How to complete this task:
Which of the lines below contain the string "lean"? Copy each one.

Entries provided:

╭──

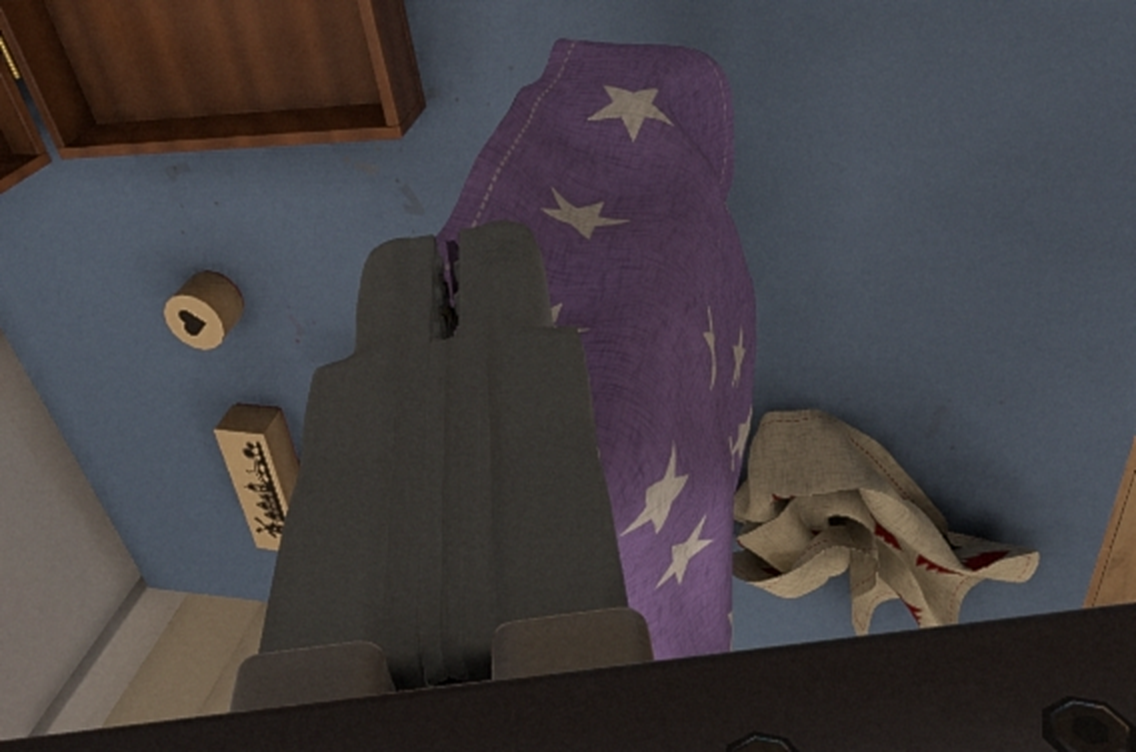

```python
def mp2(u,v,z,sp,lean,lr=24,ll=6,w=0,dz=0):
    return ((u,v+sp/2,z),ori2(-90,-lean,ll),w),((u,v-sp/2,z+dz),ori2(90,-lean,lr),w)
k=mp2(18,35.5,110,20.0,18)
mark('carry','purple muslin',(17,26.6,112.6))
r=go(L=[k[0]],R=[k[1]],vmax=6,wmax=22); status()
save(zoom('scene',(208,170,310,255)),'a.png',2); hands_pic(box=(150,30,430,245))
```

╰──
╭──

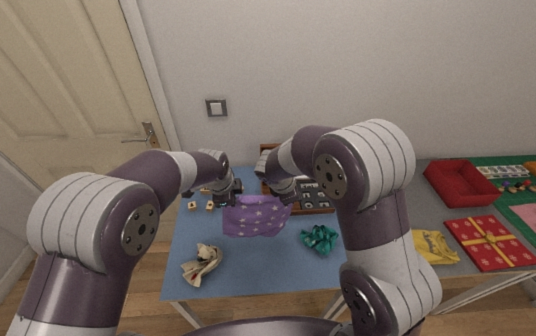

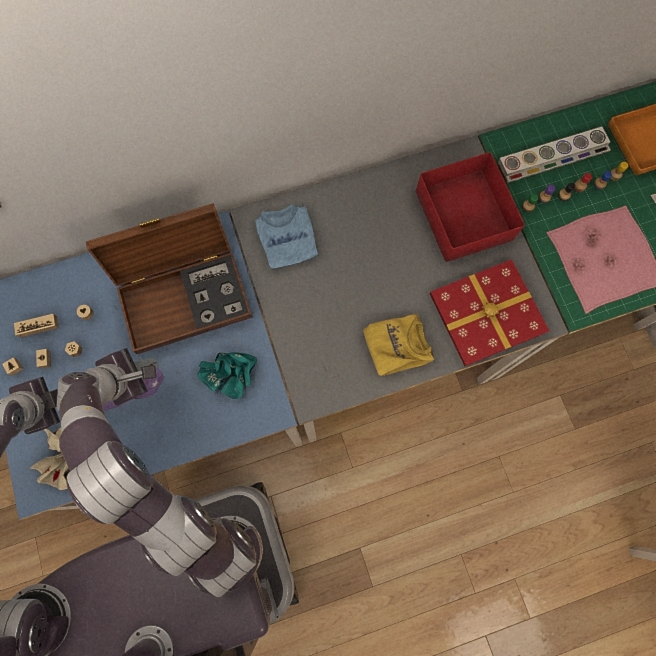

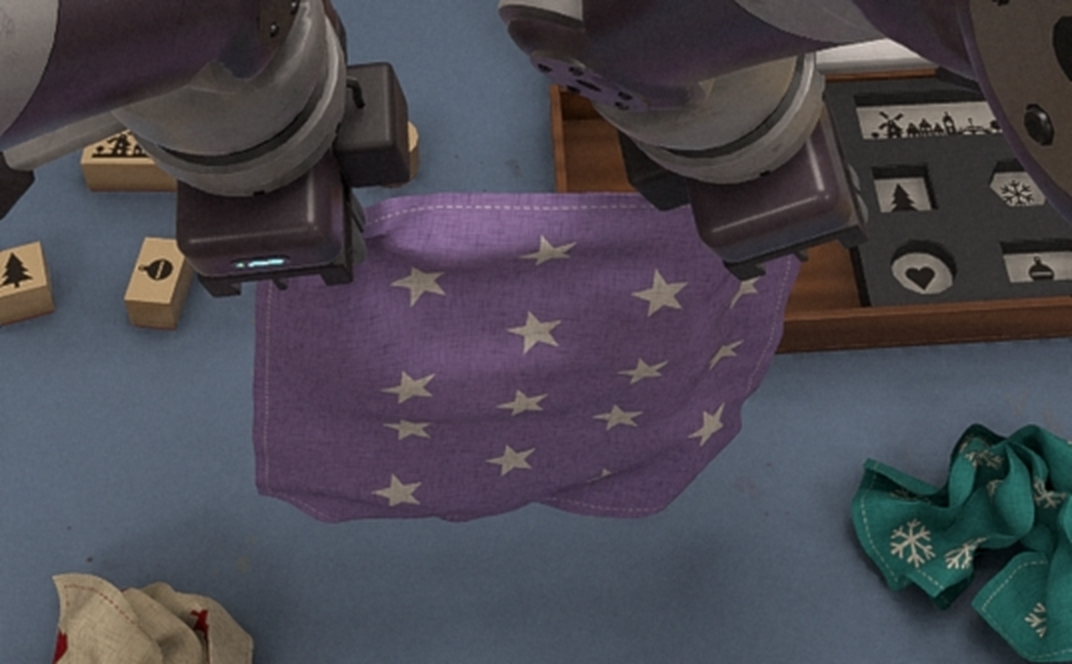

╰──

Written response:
def mp2(u,v,z,sp,lean,lr=24,ll=6,w=0,dz=0):
    return ((u,v+sp/2,z),ori2(-90,-lean,ll),w),((u,v-sp/2,z+dz),ori2(90,-lean,lr),w)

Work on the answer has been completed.